In this talk, we present two efficient multigrid time stepping schemes for scalar linear and nonlinear wave equations based on a upwind biased interpolation and restriction, and a nonstandard coarse grid update formula. Furthermore, we prove that these schemes preserve monotonicity and are total variation diminishing (TVD). Thus, no numerical oscillation is introduced, resulting in fast wave propagation to the steady state.
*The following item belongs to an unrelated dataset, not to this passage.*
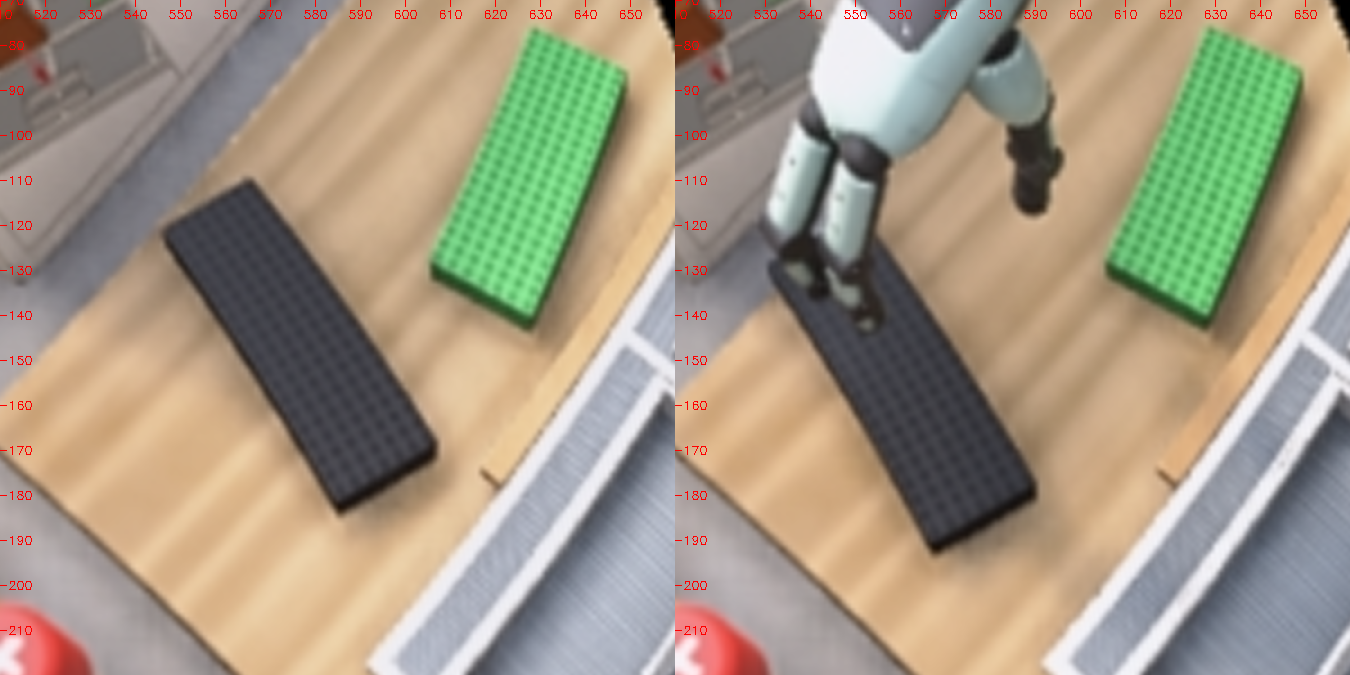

Multigrid for solving elliptic partial differential equations (PDEs) has been proven, both numerically and theoretically, to be a successful and powerful techniques. Efficient multigrid methods have also been proposed for solving non-elliptic equations, in particular, Euler and Navier Stokes equations. One approach is to accelerate the evolution of a hyperbolic system to a steady state on multiple grids by taking larger time steps on coarse grids without violating the stability condition. Thus, the low frequency disturbances are rapidly expelled through the outer boundary whereas the high frequency errors are locally damped. It can be proved that an M-level multigrid cycle consisting of one smoothing step on each coarse grid results in an effective time step of the sum of the time steps of all the coarser grids.

While the above approach has achieved great success, for instance, in Euler calculations, the understanding of the numerical property is relatively limited and analyses are scarce. In this paper, two efficient multigrid time stepping schemes proposed by Jameson is studied and extended for the steady state solution of scalar linear and nonlinear wave equations. One scheme is multiplicative in nature and the other additive. Thus the former is usually more effective but the latter is more parallel. The upwind biased interpolation and restriction are defined based on the characteristic directions. As opposed to elliptic multigrid, they are not transpose of each other. For nonlinear wave equations, the characteristic directions change at every grid points and in every time steps. To define the appropriate upwind interpolation and restriction, we solve a local Riemann problem which determines locally the characteristic direction. Up to the authors' knowledge, Riemann solutions have not been used in the context of multigrid interpolation/restriction.

In addition, we present the numerical analysis of these schemes; the primary focus is on the monotonicity preserving and total variation diminishing properties. Both concepts are fundamental in designing discretization schemes for conservation laws, but nevertheless, have never been used to analyze multigrid methods in the literature. We prove that both the two-level multiplicative and additive schemes preserve monotonicity and are TVD; and the same holds for the multilevel additive scheme. Finally, numerical results for solving the linear wave equation and the nonlinear Burgers' equation in one and two dimensions are presented to demonstrate the effectiveness of the proposed schemes and verify that no oscillation occurs during the multigrid time stepping.